To make that hardened piece of steel a little tougher, we reheat it just a few hundred degrees. That reheat, or “temper”, might be anywhere from 350°F/177°C (the temperature Mom bakes her apple pie) up to 1100°F (around 600°C) or so, hotter than her self-cleaning oven. The old word for temper was “draw”, and you will still hear heat treaters use this term, such as when referring to the “draw furnace”. The higher the tempering temperature, the softer the metal. We really don’t want the metal to be softer, but we have to accept it being softer if we want it tough enough to be useful for anything other than a file. One may also make truck springs of 1095. These are tempered close to 800°F (427°C), or until the hardness drops to about Rockwell C 40 to 45. That is a good “spring temper”.     

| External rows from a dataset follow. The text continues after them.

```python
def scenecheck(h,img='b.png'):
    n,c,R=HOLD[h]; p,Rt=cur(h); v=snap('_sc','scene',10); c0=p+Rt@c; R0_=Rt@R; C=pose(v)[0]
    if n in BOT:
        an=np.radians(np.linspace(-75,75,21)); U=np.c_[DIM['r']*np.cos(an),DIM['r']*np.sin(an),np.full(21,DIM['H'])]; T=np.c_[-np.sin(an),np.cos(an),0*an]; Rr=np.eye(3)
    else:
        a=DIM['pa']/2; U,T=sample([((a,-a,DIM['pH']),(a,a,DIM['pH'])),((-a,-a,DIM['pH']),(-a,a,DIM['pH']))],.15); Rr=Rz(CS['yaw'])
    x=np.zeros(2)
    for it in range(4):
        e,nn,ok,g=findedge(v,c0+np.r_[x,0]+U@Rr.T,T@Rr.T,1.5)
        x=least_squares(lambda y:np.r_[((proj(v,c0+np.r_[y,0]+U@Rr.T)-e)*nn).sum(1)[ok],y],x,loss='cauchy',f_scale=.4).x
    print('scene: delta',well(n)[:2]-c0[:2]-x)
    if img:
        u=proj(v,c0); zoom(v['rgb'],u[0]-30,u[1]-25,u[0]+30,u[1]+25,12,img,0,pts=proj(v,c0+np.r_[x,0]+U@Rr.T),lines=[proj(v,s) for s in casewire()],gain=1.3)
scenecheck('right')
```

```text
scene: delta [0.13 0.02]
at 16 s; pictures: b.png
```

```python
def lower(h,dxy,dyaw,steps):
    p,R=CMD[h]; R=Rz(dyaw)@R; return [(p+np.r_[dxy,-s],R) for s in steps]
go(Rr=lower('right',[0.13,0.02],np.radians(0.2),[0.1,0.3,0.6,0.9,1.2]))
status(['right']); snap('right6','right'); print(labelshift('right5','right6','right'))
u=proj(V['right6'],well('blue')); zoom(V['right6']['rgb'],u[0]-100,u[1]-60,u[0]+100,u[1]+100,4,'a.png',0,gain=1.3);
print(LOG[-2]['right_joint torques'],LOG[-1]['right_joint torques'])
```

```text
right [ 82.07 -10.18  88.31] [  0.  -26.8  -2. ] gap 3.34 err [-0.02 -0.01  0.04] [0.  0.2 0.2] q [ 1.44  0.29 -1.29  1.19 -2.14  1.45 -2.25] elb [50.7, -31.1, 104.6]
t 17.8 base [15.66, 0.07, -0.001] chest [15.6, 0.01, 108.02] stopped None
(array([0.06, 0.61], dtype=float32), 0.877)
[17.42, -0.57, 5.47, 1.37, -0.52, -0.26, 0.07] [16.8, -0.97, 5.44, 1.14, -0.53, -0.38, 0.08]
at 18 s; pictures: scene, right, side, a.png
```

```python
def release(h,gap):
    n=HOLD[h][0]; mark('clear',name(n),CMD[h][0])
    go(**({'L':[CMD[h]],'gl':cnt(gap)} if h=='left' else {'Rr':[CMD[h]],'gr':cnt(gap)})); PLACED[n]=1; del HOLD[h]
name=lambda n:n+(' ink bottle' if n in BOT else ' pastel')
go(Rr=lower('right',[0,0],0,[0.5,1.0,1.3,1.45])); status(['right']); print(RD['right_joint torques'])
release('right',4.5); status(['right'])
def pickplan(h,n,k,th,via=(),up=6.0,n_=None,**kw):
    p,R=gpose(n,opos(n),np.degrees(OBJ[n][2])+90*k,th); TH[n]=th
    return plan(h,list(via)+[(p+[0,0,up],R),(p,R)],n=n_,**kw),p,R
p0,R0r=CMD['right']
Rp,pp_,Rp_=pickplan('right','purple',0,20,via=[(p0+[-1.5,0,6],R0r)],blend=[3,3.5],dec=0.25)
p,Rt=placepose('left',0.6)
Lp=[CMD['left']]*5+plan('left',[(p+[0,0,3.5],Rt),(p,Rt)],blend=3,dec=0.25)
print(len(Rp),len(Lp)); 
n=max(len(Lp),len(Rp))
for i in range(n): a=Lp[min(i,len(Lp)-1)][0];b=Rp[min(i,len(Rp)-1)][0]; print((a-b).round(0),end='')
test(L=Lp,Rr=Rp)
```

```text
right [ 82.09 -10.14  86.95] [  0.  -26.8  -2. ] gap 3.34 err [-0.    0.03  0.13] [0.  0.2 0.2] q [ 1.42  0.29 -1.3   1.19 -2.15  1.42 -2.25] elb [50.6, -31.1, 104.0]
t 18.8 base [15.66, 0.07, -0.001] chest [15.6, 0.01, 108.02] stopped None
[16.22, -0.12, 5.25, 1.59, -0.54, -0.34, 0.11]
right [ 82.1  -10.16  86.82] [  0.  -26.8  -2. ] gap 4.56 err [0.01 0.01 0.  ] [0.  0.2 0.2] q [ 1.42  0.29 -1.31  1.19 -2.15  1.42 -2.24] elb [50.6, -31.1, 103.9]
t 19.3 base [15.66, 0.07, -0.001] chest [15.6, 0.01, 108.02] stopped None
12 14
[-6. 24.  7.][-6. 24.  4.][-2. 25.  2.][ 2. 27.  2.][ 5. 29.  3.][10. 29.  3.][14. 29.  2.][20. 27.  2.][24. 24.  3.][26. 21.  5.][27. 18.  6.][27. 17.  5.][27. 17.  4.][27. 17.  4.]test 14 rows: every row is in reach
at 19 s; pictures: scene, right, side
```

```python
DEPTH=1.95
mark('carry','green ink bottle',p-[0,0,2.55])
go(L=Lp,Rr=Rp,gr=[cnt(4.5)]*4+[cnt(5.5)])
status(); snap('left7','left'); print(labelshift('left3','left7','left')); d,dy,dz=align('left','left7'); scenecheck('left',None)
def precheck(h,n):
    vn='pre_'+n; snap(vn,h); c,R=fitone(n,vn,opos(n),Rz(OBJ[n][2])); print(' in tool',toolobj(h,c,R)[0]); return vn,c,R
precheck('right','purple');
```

The frizzens (hammers, more correctly) of flintlocks were “steeled” by forge welding or brazing a piece of steel onto a wrought iron part. When that steel wore out it could be replaced by another piece, brazed on. I examined two original American flintlock rifles and a Ryan & Watson brass barreled pistol, all three with a flat piece of steel brazed to the iron hammer. On the Ryan & Watson the steel is about 40/1000” (1 mm) thick.       

To color case-harden an investment cast 8620 patent breech, it should be done at
the lowest temperature. That is 1320—1337°F (715—725°C) in Gaddy’s article. Consider letting the pack cool a bit lower, perhaps to 1200°F (650°C). before dumping into the quench. Quenching from a lower temperature helps keep the 8620 core from getting too hard.

Personally, I would prefer a breech filed out of annealed 1018 mild steel to any casting.

It would be good for life & limb to reserve color case hardening for plain, low-carbon steels only, and not ever for modern breech-loading rifle actions or revolver frames. It is not only to make their lawyers happy that firearms manufacturers attempt to discourage re-heat treating their products.